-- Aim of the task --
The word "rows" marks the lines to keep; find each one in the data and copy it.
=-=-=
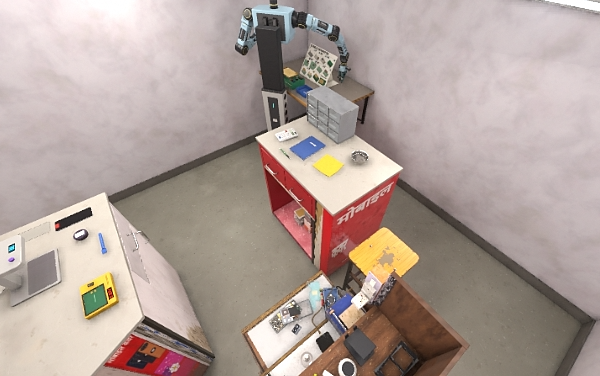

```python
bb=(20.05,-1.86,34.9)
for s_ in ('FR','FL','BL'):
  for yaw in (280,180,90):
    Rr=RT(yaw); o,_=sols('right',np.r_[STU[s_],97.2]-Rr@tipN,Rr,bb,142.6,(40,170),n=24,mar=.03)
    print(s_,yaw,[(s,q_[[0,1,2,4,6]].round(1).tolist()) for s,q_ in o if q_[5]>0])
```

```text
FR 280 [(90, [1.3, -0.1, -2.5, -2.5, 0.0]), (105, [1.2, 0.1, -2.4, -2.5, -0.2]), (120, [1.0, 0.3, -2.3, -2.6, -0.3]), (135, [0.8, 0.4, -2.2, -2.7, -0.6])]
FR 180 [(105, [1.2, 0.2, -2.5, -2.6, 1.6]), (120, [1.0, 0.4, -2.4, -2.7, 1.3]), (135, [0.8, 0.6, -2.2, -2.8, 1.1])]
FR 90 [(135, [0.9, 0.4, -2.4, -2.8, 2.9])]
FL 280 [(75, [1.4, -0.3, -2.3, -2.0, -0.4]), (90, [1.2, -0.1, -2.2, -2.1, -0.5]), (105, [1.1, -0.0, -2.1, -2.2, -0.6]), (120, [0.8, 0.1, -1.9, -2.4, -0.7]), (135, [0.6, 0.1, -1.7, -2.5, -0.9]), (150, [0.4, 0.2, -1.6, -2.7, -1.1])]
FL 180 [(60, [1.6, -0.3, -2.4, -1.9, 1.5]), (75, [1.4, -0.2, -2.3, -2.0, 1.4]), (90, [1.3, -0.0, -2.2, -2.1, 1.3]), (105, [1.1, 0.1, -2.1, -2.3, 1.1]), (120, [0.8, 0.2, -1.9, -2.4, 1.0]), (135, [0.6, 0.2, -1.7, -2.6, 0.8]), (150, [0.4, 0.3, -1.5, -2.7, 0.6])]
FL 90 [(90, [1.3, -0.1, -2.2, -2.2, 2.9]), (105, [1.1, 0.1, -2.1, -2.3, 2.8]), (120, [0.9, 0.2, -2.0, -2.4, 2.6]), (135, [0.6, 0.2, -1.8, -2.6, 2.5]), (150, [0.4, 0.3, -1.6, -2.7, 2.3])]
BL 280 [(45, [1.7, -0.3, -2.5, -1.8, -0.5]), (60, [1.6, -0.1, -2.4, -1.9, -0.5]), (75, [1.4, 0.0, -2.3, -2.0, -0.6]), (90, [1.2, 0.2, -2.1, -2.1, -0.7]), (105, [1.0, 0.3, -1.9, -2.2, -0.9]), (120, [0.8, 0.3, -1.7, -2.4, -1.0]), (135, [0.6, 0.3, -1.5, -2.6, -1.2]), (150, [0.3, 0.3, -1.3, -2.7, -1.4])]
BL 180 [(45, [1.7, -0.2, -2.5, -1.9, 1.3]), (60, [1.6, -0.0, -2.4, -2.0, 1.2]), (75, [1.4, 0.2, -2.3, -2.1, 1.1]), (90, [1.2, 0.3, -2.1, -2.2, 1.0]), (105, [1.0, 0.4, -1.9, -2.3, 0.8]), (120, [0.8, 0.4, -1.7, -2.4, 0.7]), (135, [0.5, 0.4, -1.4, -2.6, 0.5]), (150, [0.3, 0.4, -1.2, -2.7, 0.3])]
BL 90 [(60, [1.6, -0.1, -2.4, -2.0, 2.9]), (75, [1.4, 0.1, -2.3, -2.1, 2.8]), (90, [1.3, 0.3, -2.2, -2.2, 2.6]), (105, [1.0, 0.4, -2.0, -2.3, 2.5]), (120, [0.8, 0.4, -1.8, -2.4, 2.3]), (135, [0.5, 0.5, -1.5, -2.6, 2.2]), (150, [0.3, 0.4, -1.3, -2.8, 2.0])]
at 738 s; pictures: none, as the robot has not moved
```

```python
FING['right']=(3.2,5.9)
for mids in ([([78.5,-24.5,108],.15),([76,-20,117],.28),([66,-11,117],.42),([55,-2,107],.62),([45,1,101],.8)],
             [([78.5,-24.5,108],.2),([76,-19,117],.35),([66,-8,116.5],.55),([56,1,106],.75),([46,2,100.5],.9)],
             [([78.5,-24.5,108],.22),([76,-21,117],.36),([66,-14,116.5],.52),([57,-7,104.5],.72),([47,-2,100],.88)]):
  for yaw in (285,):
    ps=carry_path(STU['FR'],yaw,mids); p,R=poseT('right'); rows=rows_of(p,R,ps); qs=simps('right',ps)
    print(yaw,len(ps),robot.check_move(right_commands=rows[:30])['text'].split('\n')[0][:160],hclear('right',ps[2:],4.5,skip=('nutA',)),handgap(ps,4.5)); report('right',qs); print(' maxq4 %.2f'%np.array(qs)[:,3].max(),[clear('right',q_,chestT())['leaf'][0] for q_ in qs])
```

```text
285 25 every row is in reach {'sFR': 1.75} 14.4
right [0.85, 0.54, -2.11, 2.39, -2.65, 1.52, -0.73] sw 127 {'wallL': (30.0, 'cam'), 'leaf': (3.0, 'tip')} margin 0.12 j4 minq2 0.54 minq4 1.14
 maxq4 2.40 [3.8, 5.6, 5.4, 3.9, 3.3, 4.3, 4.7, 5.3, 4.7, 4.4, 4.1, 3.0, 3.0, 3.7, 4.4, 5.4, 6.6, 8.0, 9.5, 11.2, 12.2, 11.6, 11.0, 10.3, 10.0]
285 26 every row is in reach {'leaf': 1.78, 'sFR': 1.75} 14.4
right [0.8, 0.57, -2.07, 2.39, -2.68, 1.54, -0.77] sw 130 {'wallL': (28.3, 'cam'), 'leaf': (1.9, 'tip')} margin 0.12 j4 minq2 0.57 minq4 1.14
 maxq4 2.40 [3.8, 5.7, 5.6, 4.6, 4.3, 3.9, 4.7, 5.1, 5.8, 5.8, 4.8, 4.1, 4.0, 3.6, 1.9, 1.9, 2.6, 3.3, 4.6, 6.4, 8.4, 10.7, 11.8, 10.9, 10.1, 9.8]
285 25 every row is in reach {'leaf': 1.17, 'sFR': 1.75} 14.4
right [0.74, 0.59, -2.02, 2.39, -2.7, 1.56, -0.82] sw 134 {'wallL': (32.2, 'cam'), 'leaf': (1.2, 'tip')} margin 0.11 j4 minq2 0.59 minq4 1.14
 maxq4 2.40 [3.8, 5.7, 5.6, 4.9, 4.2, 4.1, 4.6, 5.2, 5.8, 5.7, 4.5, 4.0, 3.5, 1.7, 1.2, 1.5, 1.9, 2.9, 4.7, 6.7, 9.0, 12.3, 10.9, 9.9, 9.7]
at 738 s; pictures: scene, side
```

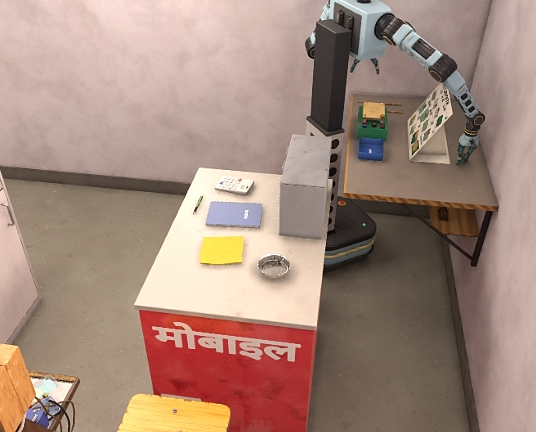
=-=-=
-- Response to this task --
    ps=carry_path(STU['FR'],yaw,mids); p,R=poseT('right'); rows=rows_of(p,R,ps); qs=simps('right',ps)
    print(yaw,len(ps),robot.check_move(right_commands=rows[:30])['text'].split('\n')[0][:160],hclear('right',ps[2:],4.5,skip=('nutA',)),handgap(ps,4.5)); report('right',qs); print(' maxq4 %.2f'%np.array(qs)[:,3].max(),[clear('right',q_,chestT())['leaf'][0] for q_ in qs])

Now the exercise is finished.